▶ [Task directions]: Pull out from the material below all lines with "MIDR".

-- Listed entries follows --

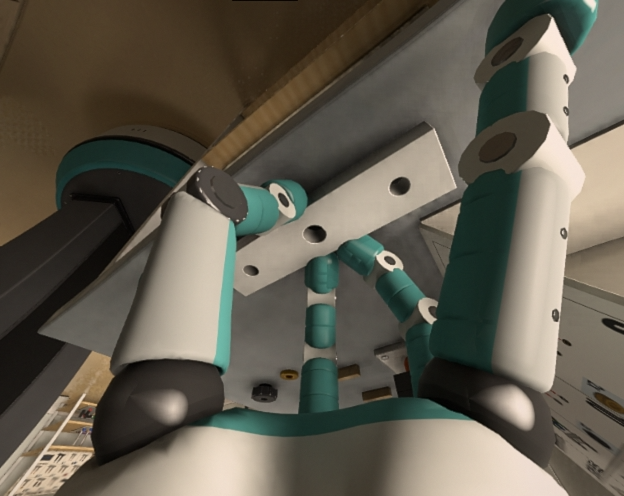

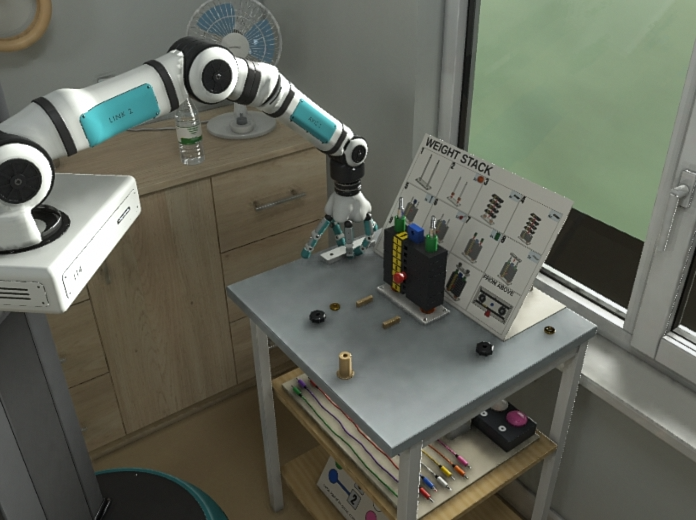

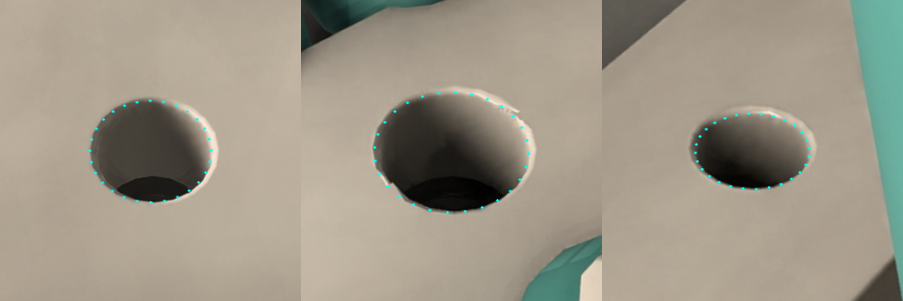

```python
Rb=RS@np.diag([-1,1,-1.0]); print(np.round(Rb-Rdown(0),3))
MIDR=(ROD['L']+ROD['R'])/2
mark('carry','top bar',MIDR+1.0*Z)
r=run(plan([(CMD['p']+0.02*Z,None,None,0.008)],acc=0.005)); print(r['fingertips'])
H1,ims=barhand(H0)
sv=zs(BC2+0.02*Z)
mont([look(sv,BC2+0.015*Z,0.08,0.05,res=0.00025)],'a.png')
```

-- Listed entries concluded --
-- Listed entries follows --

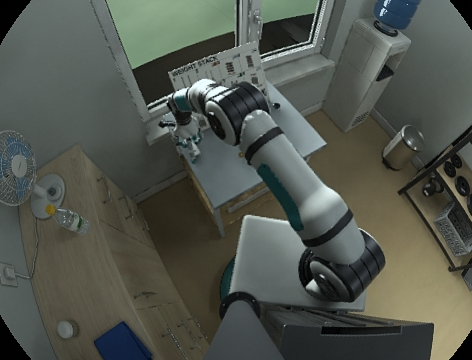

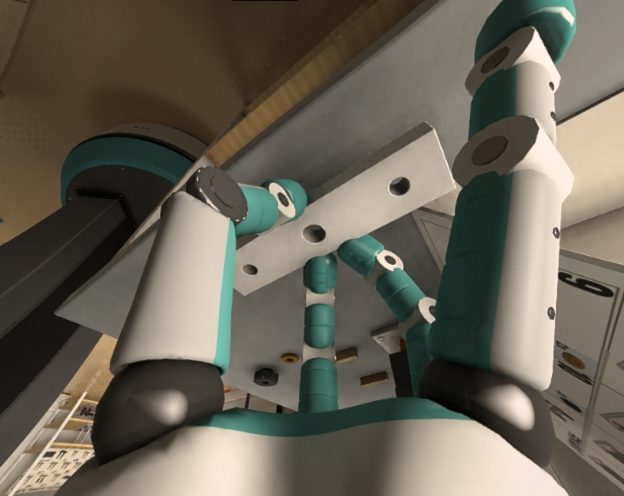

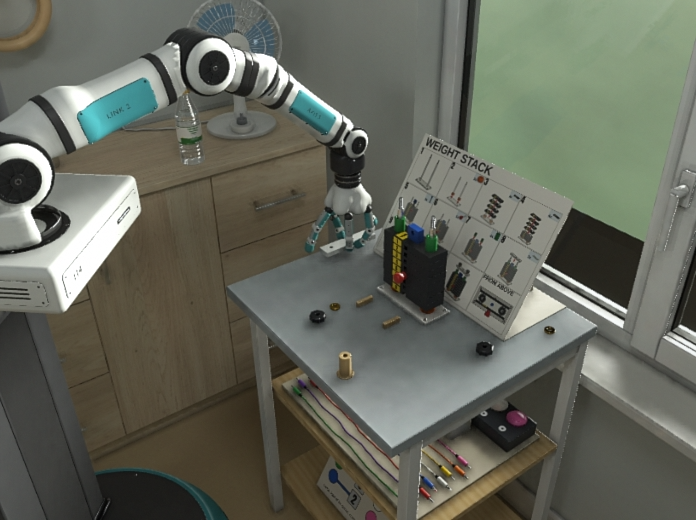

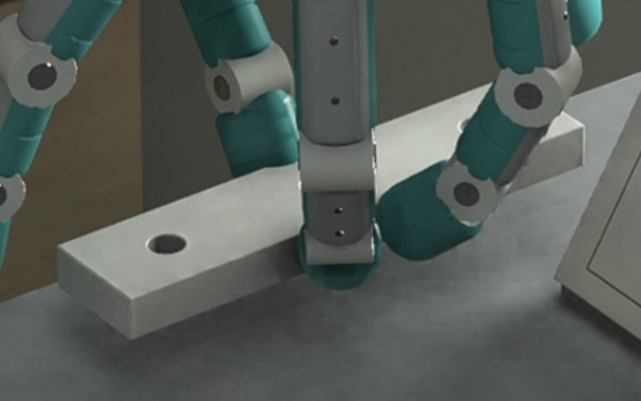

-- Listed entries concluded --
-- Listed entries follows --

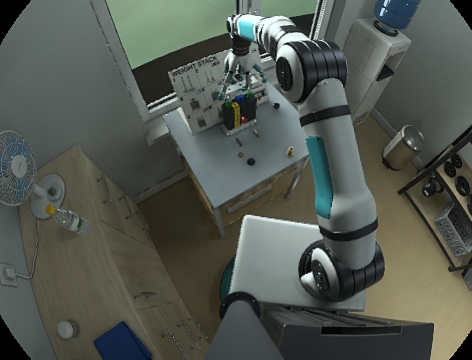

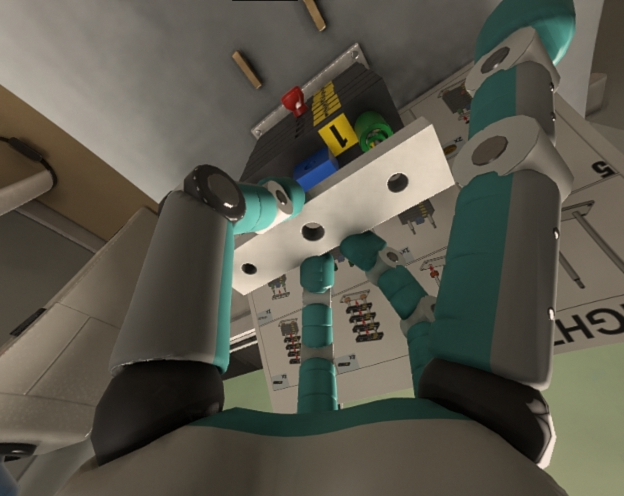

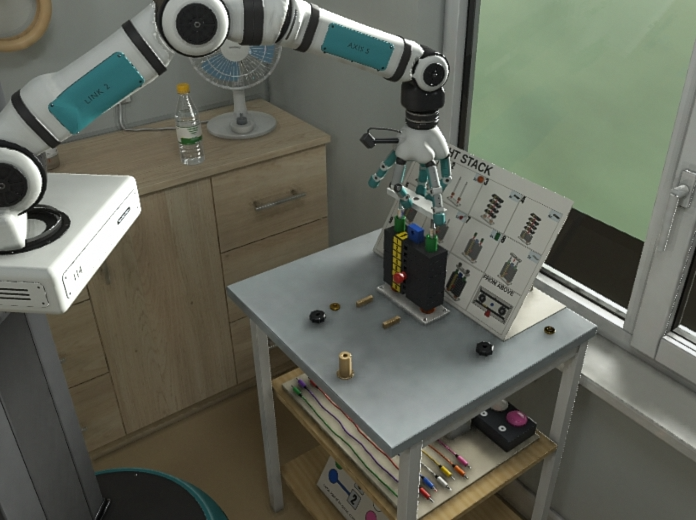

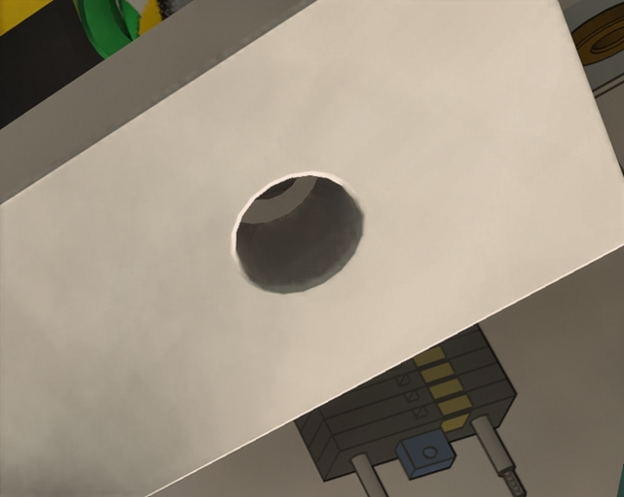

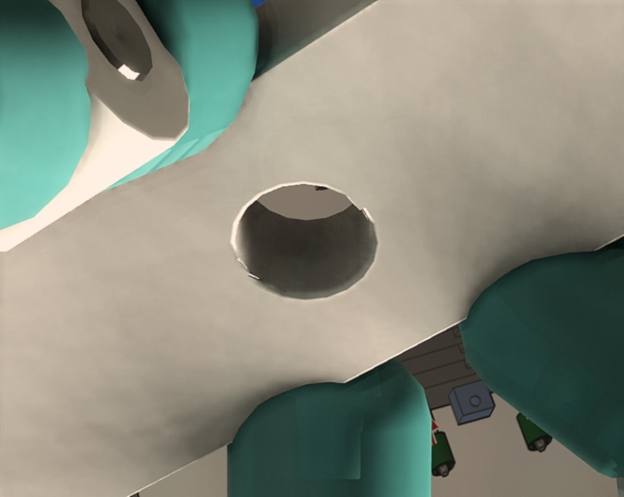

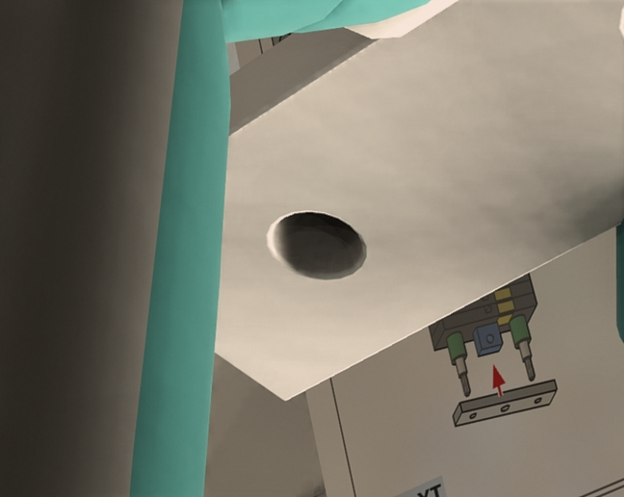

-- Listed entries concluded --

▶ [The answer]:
MIDR=(ROD['L']+ROD['R'])/2
mark('carry','top bar',MIDR+1.0*Z)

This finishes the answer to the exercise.